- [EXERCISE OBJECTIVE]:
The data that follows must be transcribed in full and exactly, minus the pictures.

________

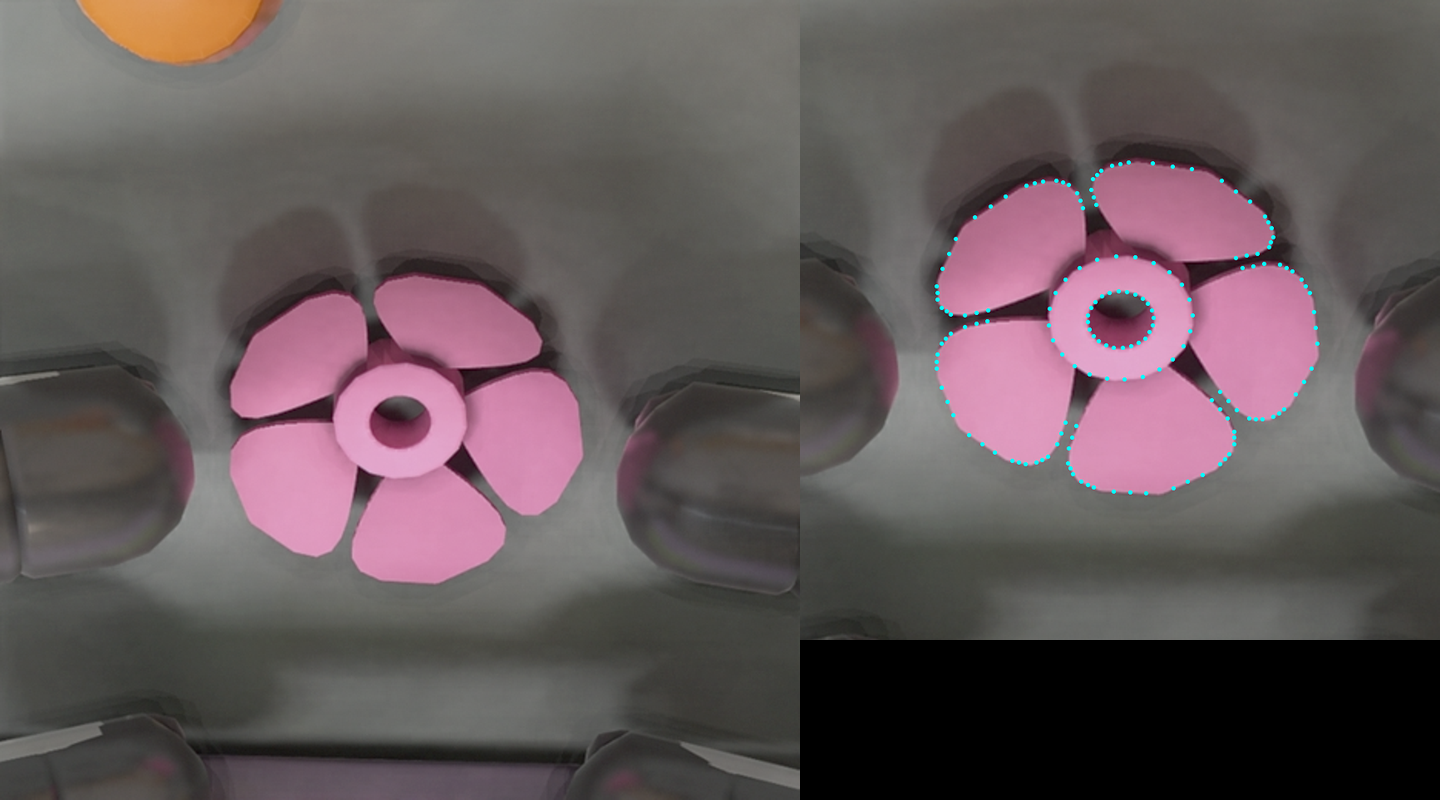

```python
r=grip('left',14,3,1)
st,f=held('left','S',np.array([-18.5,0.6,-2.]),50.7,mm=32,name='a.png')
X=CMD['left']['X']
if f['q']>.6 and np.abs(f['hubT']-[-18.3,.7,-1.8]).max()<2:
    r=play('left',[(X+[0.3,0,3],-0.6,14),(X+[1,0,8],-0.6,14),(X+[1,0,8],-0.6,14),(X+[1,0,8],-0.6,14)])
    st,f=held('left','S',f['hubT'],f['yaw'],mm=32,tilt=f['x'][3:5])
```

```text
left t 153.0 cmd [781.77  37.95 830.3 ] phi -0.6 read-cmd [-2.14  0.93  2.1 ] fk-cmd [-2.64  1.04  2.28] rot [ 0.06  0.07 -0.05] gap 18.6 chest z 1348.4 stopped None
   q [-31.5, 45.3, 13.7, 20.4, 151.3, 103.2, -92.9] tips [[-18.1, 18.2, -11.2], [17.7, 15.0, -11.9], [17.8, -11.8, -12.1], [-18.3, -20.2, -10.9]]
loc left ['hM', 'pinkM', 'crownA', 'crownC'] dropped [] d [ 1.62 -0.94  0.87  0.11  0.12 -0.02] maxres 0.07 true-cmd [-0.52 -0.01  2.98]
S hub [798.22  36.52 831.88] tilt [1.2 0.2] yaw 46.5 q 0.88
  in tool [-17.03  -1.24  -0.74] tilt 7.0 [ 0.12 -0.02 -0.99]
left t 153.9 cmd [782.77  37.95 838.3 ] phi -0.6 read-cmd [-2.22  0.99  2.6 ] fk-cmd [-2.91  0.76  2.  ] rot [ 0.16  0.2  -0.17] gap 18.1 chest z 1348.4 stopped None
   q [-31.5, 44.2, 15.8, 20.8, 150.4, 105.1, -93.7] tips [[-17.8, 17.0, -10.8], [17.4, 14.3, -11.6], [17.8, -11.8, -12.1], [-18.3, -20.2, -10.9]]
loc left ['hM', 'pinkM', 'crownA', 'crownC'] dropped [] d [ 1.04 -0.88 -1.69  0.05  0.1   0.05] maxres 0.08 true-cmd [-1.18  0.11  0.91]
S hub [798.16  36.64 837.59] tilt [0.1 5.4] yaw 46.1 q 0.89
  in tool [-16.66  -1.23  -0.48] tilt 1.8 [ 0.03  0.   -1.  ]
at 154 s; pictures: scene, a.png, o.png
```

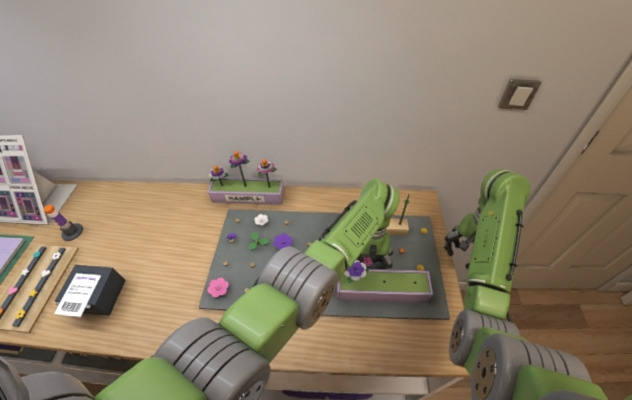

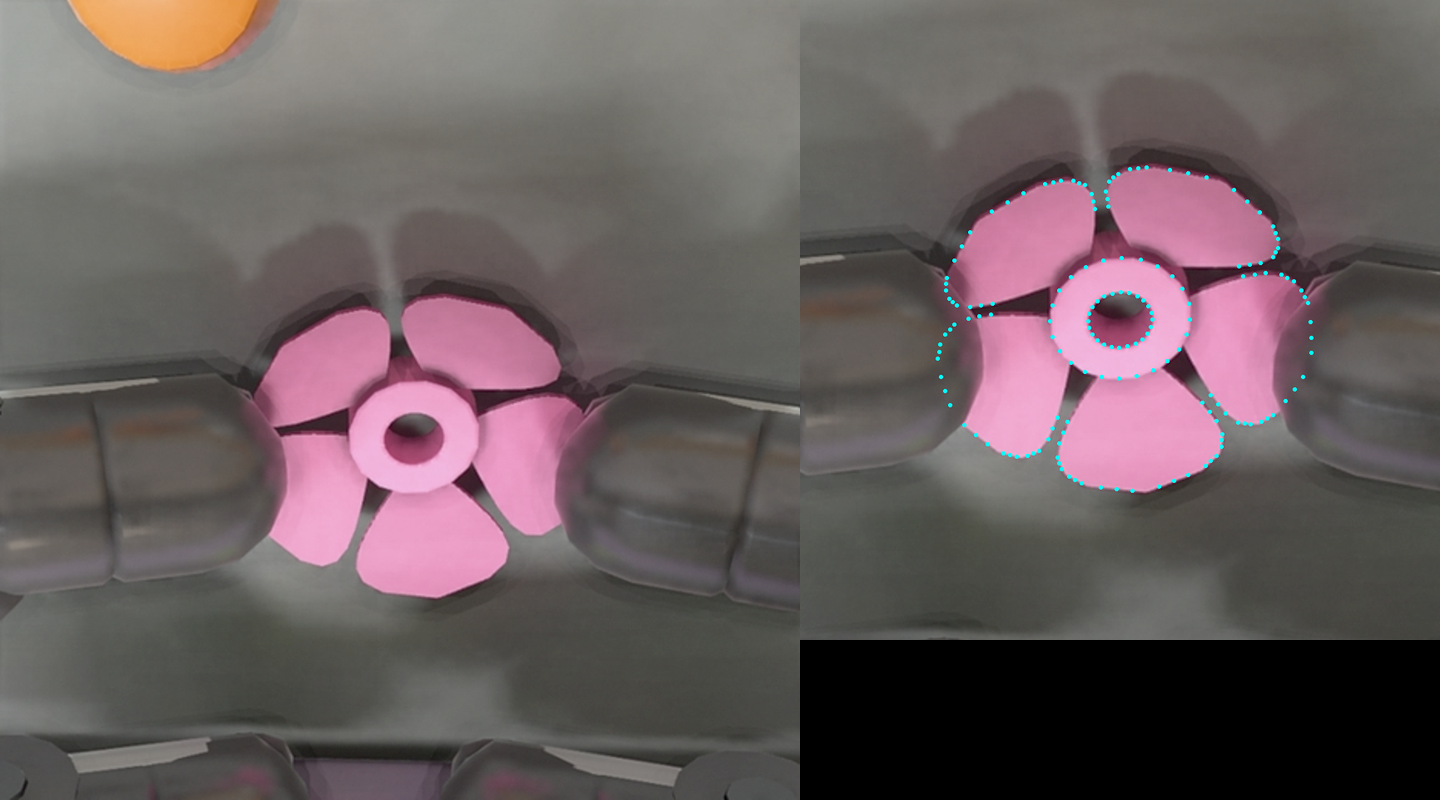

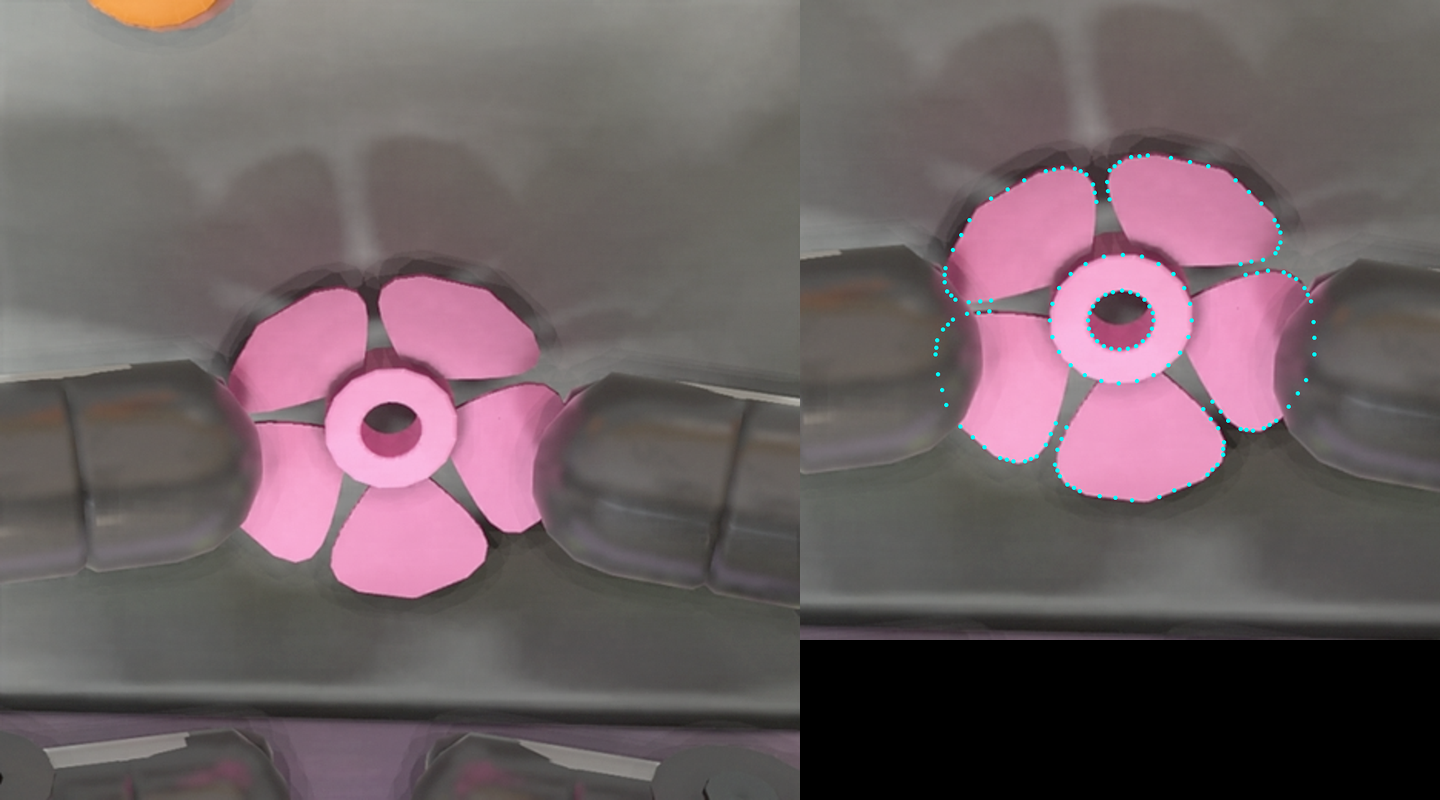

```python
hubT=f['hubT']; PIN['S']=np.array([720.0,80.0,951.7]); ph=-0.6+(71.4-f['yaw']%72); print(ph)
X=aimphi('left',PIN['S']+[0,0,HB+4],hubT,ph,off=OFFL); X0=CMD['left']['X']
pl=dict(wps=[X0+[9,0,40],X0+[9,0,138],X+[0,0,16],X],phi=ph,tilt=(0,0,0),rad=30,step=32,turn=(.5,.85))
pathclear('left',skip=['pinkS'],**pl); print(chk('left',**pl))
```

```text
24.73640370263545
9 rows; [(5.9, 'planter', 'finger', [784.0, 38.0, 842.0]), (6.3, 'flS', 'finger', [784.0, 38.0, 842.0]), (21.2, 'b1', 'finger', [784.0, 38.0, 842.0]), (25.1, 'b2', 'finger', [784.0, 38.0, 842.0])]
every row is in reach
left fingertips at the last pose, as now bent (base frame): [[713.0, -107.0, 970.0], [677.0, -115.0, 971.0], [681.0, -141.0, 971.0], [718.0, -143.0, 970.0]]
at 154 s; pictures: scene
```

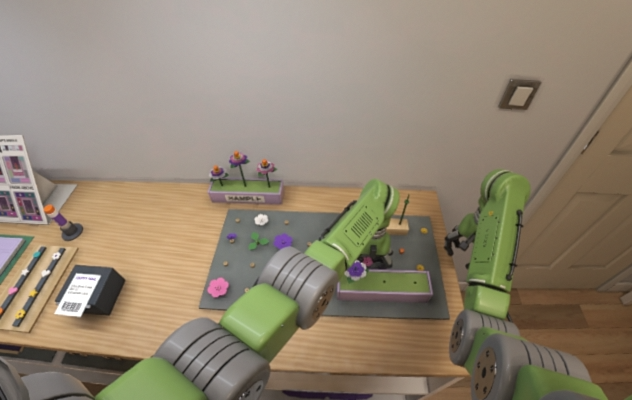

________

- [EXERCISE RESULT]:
```python
r=grip('left',14,3,1)
st,f=held('left','S',np.array([-18.5,0.6,-2.]),50.7,mm=32,name='a.png')
X=CMD['left']['X']
if f['q']>.6 and np.abs(f['hubT']-[-18.3,.7,-1.8]).max()<2:
    r=play('left',[(X+[0.3,0,3],-0.6,14),(X+[1,0,8],-0.6,14),(X+[1,0,8],-0.6,14),(X+[1,0,8],-0.6,14)])
    st,f=held('left','S',f['hubT'],f['yaw'],mm=32,tilt=f['x'][3:5])
```

```text
left t 153.0 cmd [781.77  37.95 830.3 ] phi -0.6 read-cmd [-2.14  0.93  2.1 ] fk-cmd [-2.64  1.04  2.28] rot [ 0.06  0.07 -0.05] gap 18.6 chest z 1348.4 stopped None
   q [-31.5, 45.3, 13.7, 20.4, 151.3, 103.2, -92.9] tips [[-18.1, 18.2, -11.2], [17.7, 15.0, -11.9], [17.8, -11.8, -12.1], [-18.3, -20.2, -10.9]]
loc left ['hM', 'pinkM', 'crownA', 'crownC'] dropped [] d [ 1.62 -0.94  0.87  0.11  0.12 -0.02] maxres 0.07 true-cmd [-0.52 -0.01  2.98]
S hub [798.22  36.52 831.88] tilt [1.2 0.2] yaw 46.5 q 0.88
  in tool [-17.03  -1.24  -0.74] tilt 7.0 [ 0.12 -0.02 -0.99]
left t 153.9 cmd [782.77  37.95 838.3 ] phi -0.6 read-cmd [-2.22  0.99  2.6 ] fk-cmd [-2.91  0.76  2.  ] rot [ 0.16  0.2  -0.17] gap 18.1 chest z 1348.4 stopped None
   q [-31.5, 44.2, 15.8, 20.8, 150.4, 105.1, -93.7] tips [[-17.8, 17.0, -10.8], [17.4, 14.3, -11.6], [17.8, -11.8, -12.1], [-18.3, -20.2, -10.9]]
loc left ['hM', 'pinkM', 'crownA', 'crownC'] dropped [] d [ 1.04 -0.88 -1.69  0.05  0.1   0.05] maxres 0.08 true-cmd [-1.18  0.11  0.91]
S hub [798.16  36.64 837.59] tilt [0.1 5.4] yaw 46.1 q 0.89
  in tool [-16.66  -1.23  -0.48] tilt 1.8 [ 0.03  0.   -1.  ]
at 154 s; pictures: scene, a.png, o.png
```




```python
hubT=f['hubT']; PIN['S']=np.array([720.0,80.0,951.7]); ph=-0.6+(71.4-f['yaw']%72); print(ph)
X=aimphi('left',PIN['S']+[0,0,HB+4],hubT,ph,off=OFFL); X0=CMD['left']['X']
pl=dict(wps=[X0+[9,0,40],X0+[9,0,138],X+[0,0,16],X],phi=ph,tilt=(0,0,0),rad=30,step=32,turn=(.5,.85))
pathclear('left',skip=['pinkS'],**pl); print(chk('left',**pl))
```

```text
24.73640370263545
9 rows; [(5.9, 'planter', 'finger', [784.0, 38.0, 842.0]), (6.3, 'flS', 'finger', [784.0, 38.0, 842.0]), (21.2, 'b1', 'finger', [784.0, 38.0, 842.0]), (25.1, 'b2', 'finger', [784.0, 38.0, 842.0])]
every row is in reach
left fingertips at the last pose, as now bent (base frame): [[713.0, -107.0, 970.0], [677.0, -115.0, 971.0], [681.0, -141.0, 971.0], [718.0, -143.0, 970.0]]
at 154 s; pictures: scene
```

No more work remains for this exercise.